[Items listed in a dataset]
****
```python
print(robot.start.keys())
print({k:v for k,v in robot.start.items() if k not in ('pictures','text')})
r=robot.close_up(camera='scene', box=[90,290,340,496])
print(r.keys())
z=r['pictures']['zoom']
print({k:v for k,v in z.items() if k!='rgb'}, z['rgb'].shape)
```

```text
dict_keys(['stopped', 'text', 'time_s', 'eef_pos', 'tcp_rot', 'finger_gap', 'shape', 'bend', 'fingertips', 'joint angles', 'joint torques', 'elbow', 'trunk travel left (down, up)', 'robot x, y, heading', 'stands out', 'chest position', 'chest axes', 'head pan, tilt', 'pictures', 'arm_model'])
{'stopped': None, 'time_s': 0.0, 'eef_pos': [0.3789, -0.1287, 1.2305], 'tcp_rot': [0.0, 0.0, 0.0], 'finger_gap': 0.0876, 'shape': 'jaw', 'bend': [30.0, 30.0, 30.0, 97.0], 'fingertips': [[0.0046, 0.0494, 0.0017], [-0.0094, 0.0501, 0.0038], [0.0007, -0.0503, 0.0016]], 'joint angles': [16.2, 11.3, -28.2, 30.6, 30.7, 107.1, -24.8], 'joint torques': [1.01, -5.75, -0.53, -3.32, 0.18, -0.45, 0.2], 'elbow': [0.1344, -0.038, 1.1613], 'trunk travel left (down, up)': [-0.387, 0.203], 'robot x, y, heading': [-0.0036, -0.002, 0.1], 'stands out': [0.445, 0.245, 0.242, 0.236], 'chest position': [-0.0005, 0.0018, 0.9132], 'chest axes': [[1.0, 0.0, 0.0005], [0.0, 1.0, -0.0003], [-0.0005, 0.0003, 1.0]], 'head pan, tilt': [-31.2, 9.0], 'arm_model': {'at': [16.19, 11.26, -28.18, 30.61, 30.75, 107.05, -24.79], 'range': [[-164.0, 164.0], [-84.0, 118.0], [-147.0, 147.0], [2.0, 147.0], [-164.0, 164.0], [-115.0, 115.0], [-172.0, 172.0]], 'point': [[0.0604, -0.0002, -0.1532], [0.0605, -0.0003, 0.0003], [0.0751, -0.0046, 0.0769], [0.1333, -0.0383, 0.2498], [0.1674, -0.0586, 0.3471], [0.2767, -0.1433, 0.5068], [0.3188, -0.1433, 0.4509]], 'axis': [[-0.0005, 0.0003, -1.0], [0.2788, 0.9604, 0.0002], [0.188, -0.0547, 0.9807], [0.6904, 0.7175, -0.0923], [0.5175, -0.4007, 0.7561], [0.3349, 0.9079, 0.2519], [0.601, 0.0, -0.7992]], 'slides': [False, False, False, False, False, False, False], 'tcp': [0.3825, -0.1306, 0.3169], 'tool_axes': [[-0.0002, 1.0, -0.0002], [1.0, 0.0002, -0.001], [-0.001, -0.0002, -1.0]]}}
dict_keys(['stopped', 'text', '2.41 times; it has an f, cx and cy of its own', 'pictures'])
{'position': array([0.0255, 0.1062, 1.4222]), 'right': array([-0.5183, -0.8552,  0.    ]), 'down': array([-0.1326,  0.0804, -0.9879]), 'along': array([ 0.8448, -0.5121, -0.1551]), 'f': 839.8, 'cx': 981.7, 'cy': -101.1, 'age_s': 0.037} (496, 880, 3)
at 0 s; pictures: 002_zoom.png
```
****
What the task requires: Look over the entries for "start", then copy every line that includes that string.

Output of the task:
print(robot.start.keys())
print({k:v for k,v in robot.start.items() if k not in ('pictures','text')})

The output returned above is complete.